Joseph Banks (1773) | Wikimedia Commons
Joseph Banks (1773) | Wikimedia Commons

El presidente de la Royal Society, a la sazón Joseph Banks, estaba preocupado por la reputación de la institución ante la popularidad que estaba alcanzando Price. Así que se dirigió a él para que repitiese el experimento delante de un grupo de miembros cualificados de la sociedad. Price comenzó a poner excusas; que si se le habían acabado los “polvos productivos”, que si empleaba mucho tiempo en elaborarlos, que si no era rentable hacer oro de esa manera (según Price su procedimiento hacía que el oro tuviese un coste de 17 libras la onza, cuando el precio de mercado era de cuatro libras). Banks se mantuvo firme en su petición y amenazó a Price con la expulsión ignominiosa si no satisfacía su requerimiento.

Los tres delegados de la sociedad no estaban preparados para la clase de demostración que les tenía preparada Price. Se acomodaron en el laboratorio mientras Price parecía preparar sus instrumentos y preparados. En un momento dado, Price se aproximó a una mesa lateral donde había una pequeña botella. Visto y no visto ingirió su contenido; instantes después rodaba muerto. Un rato más tarde, uno de los sabios presentes olió la botella e identificó su contenido sin dudar: agua de laurel (ácido cianhídrico).

Si bien el gusto por el dramatismo de Price a la hora de autoexcluirse de los dominios de la ciencia no encuentra paralelo fácilmente, sí es cierto que sirve de ejemplo de las características que tuvieron algunas prácticas como la alquimia durante el siglo XVIII: tenían cierto predicamento pero terminaron marginadas. En muchos libros de historia leemos que la Ilustración, gracias al poder reformador de la razón, había erradicado las antiguas tradiciones y creencias supersticiosas (versiones “del carbonero” de las religiones incluidas), pero el hecho cierto es que sobrevivieron de una forma u otra a lo largo del siglo XVIII y más allá, incluso entre las élites bien instruidas.

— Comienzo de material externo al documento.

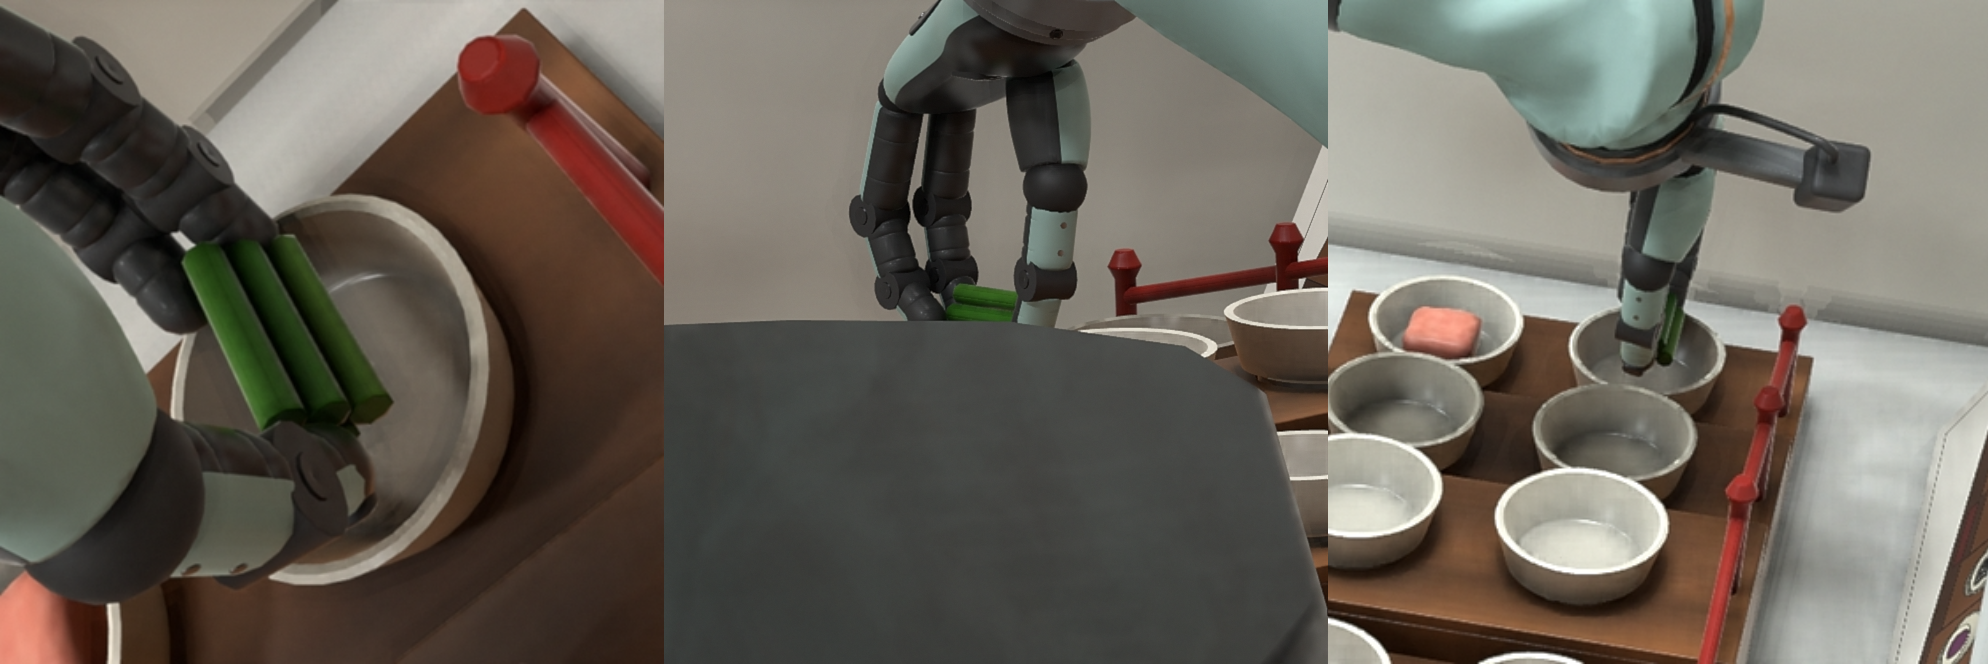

James Price, el desafortunado “Paracelso de Guilford” como Banks se refería a él sarcásticamente, no fue el único alquimista de la Royal Society en una época en la que un Cavendish o un Lavoisier eran miembros de ella. El eminente químico Peter Woulfe (el primero que sugirió que podría haber un nuevo elemento en la wolframita, el tungsteno) no tenía empacho en reconocer que su fracaso a la hora de encontrar el elixir de la vida eterna era su incompleta preparación moral. Price y Woulfe parece que habrían pertenecido a un pequeño círculo de entusiastas ocultos que floreció en Londres hacia el final de siglo y entre cuyos miembros habrían estado William Blake, Richard Cosway y Philip de Loutherbourg. Las pruebas de la existencia de este círculo que han llegado hasta nuestros días hay que admitir que no son concluyentes y es difícil saber cuantos realmente practicaban la alquimia experimental; todo sea dicho, parece ser que la mujer de de Loutherbourg habría tirado por la ventana el crisol de su marido “por celos”.

Emanuel Swedenborg | Wikimedia Commons
Emanuel Swedenborg | Wikimedia Commons

Hablamos de alquimia experimental, porque había una parte de las prácticas que, como decía Woulfe, eran más de preparación moral. Para ello recurrían a la cábala, a la alquimia hermética o al mesmerismo. Pero si había algo que fascinaba a todos estos hombres eran las doctrinas del teólogo místico sueco Emanuel Swedenborg (muerto en 1772). Tras treinta años de respetado filósofo natural en Suecia, Swedenborg dijo haber experimentado una conversión espiritual y dedicó el resto de su vida a exponer su religión metafísica. Sus influyentes libros describían vívidamente sus visiones celestiales y propagaban una cosmología neoplatónica que, basándose en una interpretación de las escrituras, concebía el mundo material como una emanación divina perpetua. Un prominente seguidor de Swedenborg fue el General Charles Rainsford (gobernador de Gibraltar, miembro de la Royal Society y primo de Banks) que llenaba cuadernos y cuadernos en tres idiomas de enseñanzas alquímicas, incluyendo diagramas y detalles experimentales.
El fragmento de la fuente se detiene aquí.